Е.ЯСИН: Я сейчас вот хочу сказать. Мне кажется, это важно вообще. Потому что я в последнее время занимался сравнительным анализом разных культур, и в том числе русской культуры, сопоставление с китайцами, с индийцами и так далее. И вот наткнулся на такую вещь – что в нашем реестре ценностей есть авторитаризм. Причем, уважение к власти и к царю безмерное, в том числе с признанием того, что если власть, царь пожелает, он вправе требовать жертв и приносить в жертву свой народ, то есть, представителей своего народа. Это укоренено, начиная с Ивана Третьего. И начиналось с того, что там была борьба с монголами, потом у нас были враги на Западе. Удивительное сочетание национальных интересов, уникальное в окружении православной веры и целый ряд других обстоятельств, которые делали государство и вот этого царя делали символом национальной идеи, нечто сакральное, в большей степени чем у всех окружающих.
А.РОГИНСКИЙ: Мы принадлежим государству, а государство воплощено в одном человеке. Вот как это все устроено.

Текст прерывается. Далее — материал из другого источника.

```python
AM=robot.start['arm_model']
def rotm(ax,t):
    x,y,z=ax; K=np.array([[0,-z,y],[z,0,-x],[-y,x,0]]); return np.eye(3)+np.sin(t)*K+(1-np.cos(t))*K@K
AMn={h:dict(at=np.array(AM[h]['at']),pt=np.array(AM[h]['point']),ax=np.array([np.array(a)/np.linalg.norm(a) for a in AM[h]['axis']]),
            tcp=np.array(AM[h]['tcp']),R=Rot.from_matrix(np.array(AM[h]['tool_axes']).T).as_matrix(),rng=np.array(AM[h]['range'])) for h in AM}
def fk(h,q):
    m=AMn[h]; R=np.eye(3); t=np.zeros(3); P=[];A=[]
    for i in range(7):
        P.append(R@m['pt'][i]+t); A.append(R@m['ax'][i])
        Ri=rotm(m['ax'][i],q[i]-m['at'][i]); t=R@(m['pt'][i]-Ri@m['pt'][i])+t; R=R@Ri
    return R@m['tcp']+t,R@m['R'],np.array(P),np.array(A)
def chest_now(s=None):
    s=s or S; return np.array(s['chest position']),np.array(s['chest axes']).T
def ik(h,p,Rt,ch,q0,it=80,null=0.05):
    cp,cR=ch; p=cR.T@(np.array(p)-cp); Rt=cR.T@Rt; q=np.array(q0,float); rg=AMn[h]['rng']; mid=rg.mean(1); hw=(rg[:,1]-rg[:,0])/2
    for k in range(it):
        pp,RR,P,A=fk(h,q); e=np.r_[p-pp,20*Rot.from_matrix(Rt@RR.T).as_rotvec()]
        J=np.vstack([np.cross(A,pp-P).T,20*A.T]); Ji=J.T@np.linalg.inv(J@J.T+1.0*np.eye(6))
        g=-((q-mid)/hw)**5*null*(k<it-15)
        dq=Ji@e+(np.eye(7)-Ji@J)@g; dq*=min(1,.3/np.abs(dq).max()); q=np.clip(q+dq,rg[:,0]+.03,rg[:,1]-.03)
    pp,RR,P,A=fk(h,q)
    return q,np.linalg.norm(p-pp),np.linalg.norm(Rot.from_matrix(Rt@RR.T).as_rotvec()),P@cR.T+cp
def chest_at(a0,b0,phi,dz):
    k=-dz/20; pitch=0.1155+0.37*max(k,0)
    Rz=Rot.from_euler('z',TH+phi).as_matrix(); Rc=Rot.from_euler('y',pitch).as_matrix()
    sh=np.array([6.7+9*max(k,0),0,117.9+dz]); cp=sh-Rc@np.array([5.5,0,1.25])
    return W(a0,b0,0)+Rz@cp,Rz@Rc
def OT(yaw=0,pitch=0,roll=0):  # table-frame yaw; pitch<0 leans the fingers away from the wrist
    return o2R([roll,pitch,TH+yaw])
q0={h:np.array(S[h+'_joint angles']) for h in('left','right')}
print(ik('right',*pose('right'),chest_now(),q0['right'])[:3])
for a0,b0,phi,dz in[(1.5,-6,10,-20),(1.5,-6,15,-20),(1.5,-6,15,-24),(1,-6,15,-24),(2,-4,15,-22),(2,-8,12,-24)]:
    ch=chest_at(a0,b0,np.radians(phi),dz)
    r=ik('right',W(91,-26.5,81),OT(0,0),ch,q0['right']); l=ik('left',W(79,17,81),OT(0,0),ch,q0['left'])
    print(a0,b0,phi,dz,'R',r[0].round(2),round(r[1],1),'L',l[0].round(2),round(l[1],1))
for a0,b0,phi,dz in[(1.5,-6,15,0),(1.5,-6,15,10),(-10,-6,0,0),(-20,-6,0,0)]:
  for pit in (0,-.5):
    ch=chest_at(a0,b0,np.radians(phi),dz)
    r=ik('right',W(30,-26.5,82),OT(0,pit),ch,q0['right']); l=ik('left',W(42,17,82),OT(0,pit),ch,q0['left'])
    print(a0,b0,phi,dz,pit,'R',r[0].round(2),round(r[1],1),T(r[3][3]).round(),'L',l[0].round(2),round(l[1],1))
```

Н.БОЛТЯНСКАЯ: То есть все просто идет как положено?
А.РОГИНСКИЙ: Да.
Е.ЯСИН: Я просто хочу сказать, что вопрос мы не должны сейчас, как говорится, примитизировать вопрос и говорить так, что это или люди мы все плохие, или это там царь у нас опять не такой и так далее. Это некий элемент национальной культуры, в этом особая трудность. Потому что когда вы говорите: «Надо напоминать о жертвах, чтобы память о них жила и так далее», вы имеете в виду, что будет жить эта память и рядом будет жить память о том, что Сталин был великим лидером, что он предал, он принес в жертву какое-то количество людей, но это для чего? Это же для того, чтобы обновить кадры или еще какая-то разумная рациональная идея, которая оправдывает это дело. А мысль о том, что власть может быть порочна и она может, что люди там наверху, они могут руководствоваться своими шкурными интересами, не знаю там, больной подозрительностью или еще что-то.
Н.БОЛТЯНСКАЯ: Но, Арсений Борисович, у вас же по-моему чуть ли не на сайте «Мемориала» вывешены документы, которые предписывают руководителям тех или иных регионов представить такое-то количество, да?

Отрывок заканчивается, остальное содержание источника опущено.